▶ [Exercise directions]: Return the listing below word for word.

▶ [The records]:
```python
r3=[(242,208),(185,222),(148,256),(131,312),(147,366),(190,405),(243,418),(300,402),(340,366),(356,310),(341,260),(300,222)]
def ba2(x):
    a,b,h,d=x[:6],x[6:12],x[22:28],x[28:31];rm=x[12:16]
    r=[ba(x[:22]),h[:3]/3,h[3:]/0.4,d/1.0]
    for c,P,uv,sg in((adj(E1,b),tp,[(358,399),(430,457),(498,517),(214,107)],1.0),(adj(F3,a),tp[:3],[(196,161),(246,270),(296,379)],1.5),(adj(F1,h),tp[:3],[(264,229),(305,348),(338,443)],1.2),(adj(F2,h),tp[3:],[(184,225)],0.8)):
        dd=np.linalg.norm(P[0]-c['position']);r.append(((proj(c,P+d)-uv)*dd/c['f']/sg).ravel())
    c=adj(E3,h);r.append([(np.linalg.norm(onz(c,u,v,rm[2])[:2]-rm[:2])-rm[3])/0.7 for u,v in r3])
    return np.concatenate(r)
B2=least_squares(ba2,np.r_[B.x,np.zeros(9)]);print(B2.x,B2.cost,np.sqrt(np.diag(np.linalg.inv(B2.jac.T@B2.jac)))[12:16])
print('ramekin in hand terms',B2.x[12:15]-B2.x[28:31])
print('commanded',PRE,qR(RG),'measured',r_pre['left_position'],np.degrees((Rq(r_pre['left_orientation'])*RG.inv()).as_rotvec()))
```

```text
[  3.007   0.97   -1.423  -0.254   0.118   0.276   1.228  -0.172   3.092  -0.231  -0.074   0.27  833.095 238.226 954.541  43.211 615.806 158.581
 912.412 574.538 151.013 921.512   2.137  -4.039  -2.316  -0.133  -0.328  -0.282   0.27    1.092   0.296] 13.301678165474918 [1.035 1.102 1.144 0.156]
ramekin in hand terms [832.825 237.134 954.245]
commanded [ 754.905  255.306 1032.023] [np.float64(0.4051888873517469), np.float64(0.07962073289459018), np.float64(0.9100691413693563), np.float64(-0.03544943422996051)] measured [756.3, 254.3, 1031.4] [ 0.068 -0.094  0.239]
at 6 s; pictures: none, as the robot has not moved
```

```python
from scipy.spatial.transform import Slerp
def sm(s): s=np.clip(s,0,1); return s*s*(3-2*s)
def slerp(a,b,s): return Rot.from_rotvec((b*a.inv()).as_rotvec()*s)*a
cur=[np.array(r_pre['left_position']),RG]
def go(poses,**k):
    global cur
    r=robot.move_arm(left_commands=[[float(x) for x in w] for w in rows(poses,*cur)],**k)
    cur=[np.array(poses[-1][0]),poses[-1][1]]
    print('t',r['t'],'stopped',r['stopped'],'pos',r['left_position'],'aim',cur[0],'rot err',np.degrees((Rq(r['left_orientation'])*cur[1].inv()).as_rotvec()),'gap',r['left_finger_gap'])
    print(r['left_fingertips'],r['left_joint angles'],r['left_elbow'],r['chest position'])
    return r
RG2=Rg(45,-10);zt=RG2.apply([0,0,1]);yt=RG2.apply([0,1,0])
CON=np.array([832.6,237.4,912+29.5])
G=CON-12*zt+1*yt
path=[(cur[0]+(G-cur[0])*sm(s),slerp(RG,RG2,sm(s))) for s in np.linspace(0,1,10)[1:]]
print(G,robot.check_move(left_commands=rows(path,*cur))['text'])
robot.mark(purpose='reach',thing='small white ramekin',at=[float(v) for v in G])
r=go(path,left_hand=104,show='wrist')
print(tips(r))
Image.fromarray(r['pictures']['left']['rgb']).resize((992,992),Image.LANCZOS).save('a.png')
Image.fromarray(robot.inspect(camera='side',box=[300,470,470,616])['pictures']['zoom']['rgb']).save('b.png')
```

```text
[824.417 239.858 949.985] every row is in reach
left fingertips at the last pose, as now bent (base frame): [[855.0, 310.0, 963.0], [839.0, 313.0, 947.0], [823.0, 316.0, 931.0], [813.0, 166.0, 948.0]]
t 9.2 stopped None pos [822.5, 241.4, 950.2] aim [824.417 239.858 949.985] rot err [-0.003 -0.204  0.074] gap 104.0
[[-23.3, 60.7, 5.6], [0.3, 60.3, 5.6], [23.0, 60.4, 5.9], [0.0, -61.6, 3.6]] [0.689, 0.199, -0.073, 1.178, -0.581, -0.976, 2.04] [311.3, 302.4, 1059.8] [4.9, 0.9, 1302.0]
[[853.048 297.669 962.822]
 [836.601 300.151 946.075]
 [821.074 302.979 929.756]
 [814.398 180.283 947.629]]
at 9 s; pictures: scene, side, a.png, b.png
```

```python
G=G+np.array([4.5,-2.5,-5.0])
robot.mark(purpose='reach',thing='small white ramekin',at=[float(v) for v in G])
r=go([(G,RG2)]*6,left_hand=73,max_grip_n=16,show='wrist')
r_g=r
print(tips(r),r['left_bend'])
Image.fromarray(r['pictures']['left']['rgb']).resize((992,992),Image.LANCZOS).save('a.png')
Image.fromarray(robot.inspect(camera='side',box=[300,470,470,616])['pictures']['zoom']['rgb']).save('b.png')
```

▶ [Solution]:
```python
r3=[(242,208),(185,222),(148,256),(131,312),(147,366),(190,405),(243,418),(300,402),(340,366),(356,310),(341,260),(300,222)]
def ba2(x):
    a,b,h,d=x[:6],x[6:12],x[22:28],x[28:31];rm=x[12:16]
    r=[ba(x[:22]),h[:3]/3,h[3:]/0.4,d/1.0]
    for c,P,uv,sg in((adj(E1,b),tp,[(358,399),(430,457),(498,517),(214,107)],1.0),(adj(F3,a),tp[:3],[(196,161),(246,270),(296,379)],1.5),(adj(F1,h),tp[:3],[(264,229),(305,348),(338,443)],1.2),(adj(F2,h),tp[3:],[(184,225)],0.8)):
        dd=np.linalg.norm(P[0]-c['position']);r.append(((proj(c,P+d)-uv)*dd/c['f']/sg).ravel())
    c=adj(E3,h);r.append([(np.linalg.norm(onz(c,u,v,rm[2])[:2]-rm[:2])-rm[3])/0.7 for u,v in r3])
    return np.concatenate(r)
B2=least_squares(ba2,np.r_[B.x,np.zeros(9)]);print(B2.x,B2.cost,np.sqrt(np.diag(np.linalg.inv(B2.jac.T@B2.jac)))[12:16])
print('ramekin in hand terms',B2.x[12:15]-B2.x[28:31])
print('commanded',PRE,qR(RG),'measured',r_pre['left_position'],np.degrees((Rq(r_pre['left_orientation'])*RG.inv()).as_rotvec()))
```

```text
[  3.007   0.97   -1.423  -0.254   0.118   0.276   1.228  -0.172   3.092  -0.231  -0.074   0.27  833.095 238.226 954.541  43.211 615.806 158.581
 912.412 574.538 151.013 921.512   2.137  -4.039  -2.316  -0.133  -0.328  -0.282   0.27    1.092   0.296] 13.301678165474918 [1.035 1.102 1.144 0.156]
ramekin in hand terms [832.825 237.134 954.245]
commanded [ 754.905  255.306 1032.023] [np.float64(0.4051888873517469), np.float64(0.07962073289459018), np.float64(0.9100691413693563), np.float64(-0.03544943422996051)] measured [756.3, 254.3, 1031.4] [ 0.068 -0.094  0.239]
at 6 s; pictures: none, as the robot has not moved
```

```python
from scipy.spatial.transform import Slerp
def sm(s): s=np.clip(s,0,1); return s*s*(3-2*s)
def slerp(a,b,s): return Rot.from_rotvec((b*a.inv()).as_rotvec()*s)*a
cur=[np.array(r_pre['left_position']),RG]
def go(poses,**k):
    global cur
    r=robot.move_arm(left_commands=[[float(x) for x in w] for w in rows(poses,*cur)],**k)
    cur=[np.array(poses[-1][0]),poses[-1][1]]
    print('t',r['t'],'stopped',r['stopped'],'pos',r['left_position'],'aim',cur[0],'rot err',np.degrees((Rq(r['left_orientation'])*cur[1].inv()).as_rotvec()),'gap',r['left_finger_gap'])
    print(r['left_fingertips'],r['left_joint angles'],r['left_elbow'],r['chest position'])
    return r
RG2=Rg(45,-10);zt=RG2.apply([0,0,1]);yt=RG2.apply([0,1,0])
CON=np.array([832.6,237.4,912+29.5])
G=CON-12*zt+1*yt
path=[(cur[0]+(G-cur[0])*sm(s),slerp(RG,RG2,sm(s))) for s in np.linspace(0,1,10)[1:]]
print(G,robot.check_move(left_commands=rows(path,*cur))['text'])
robot.mark(purpose='reach',thing='small white ramekin',at=[float(v) for v in G])
r=go(path,left_hand=104,show='wrist')
print(tips(r))
Image.fromarray(r['pictures']['left']['rgb']).resize((992,992),Image.LANCZOS).save('a.png')
Image.fromarray(robot.inspect(camera='side',box=[300,470,470,616])['pictures']['zoom']['rgb']).save('b.png')
```

```text
[824.417 239.858 949.985] every row is in reach
left fingertips at the last pose, as now bent (base frame): [[855.0, 310.0, 963.0], [839.0, 313.0, 947.0], [823.0, 316.0, 931.0], [813.0, 166.0, 948.0]]
t 9.2 stopped None pos [822.5, 241.4, 950.2] aim [824.417 239.858 949.985] rot err [-0.003 -0.204  0.074] gap 104.0
[[-23.3, 60.7, 5.6], [0.3, 60.3, 5.6], [23.0, 60.4, 5.9], [0.0, -61.6, 3.6]] [0.689, 0.199, -0.073, 1.178, -0.581, -0.976, 2.04] [311.3, 302.4, 1059.8] [4.9, 0.9, 1302.0]
[[853.048 297.669 962.822]
 [836.601 300.151 946.075]
 [821.074 302.979 929.756]
 [814.398 180.283 947.629]]
at 9 s; pictures: scene, side, a.png, b.png
```

```python
G=G+np.array([4.5,-2.5,-5.0])
robot.mark(purpose='reach',thing='small white ramekin',at=[float(v) for v in G])
r=go([(G,RG2)]*6,left_hand=73,max_grip_n=16,show='wrist')
r_g=r
print(tips(r),r['left_bend'])
Image.fromarray(r['pictures']['left']['rgb']).resize((992,992),Image.LANCZOS).save('a.png')
Image.fromarray(robot.inspect(camera='side',box=[300,470,470,616])['pictures']['zoom']['rgb']).save('b.png')
```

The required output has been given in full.